Using Stdio::piped()
creates a new pipe for the stdout/stderr streams in order to be processed by the application. Pipes are handled by the operating system and are not infinite; if one end of the pipe is writing data but the other side isn't reading it, it will eventually block those writes until something is read.
This code can deadlock because you're waiting on the child process to exit, but it may not be able to if it becomes blocked trying to write to an output pipe thats full and not being read from.
As an example, this deadlocks on my system (a fairly standard ubuntu system that has 64KiB buffers for pipes):
// create a simple child proccess that sends 64KiB+1 random bytes to stdout
let mut child = Command::new("dd")
.args(&["if=/dev/urandom", "count=65537", "bs=1", "status=none"])
.stdout(Stdio::piped())
.spawn()
.expect("failed to execute dd");
let _status = child.wait(); // hangs indefinitely
let reader = BufReader::new(child.stdout.take().expect("failed to capture stdout"));
for _line in reader.lines() {
// do something
}
There are plenty of alternatives:
Just read the output without waiting. reader.lines()
will stop iterating when it reaches the end of the stream. You can then call child.wait()

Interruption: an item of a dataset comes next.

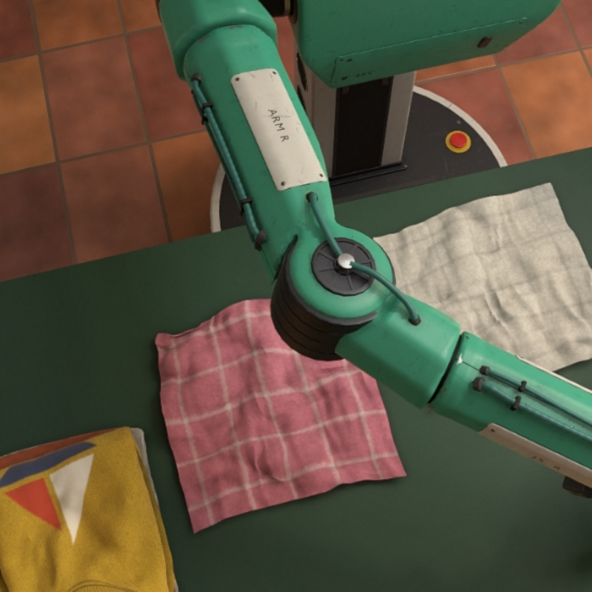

if you want to know the exit status.
Use .output()
instead of .spawn()
. This will block until the child has exited and return an Output
holding the full stdout/stderr streams as Vec<u8>
s.
You can process the output streams in separate threads while you're waiting for the child to exit. If that sounds good consider using tokio::process::Command
.
See How do I read the output of a child process without blocking in Rust? for more info.
.lines()
reader.lines()
returns an iterator that yields a result for each line. One of the error states that could be somewhat handled is if the line wasn't properly utf-8 encoded, which will return something like this:
Err(
Custom {
kind: InvalidData,
error: "stream did not contain valid UTF-8",
},
)
However, any other error would be directly from the underlying reader and you should probably not continue iterating. Any error you receive is unlikely to be recoverable, and certainly not by continuing to ask for more lines.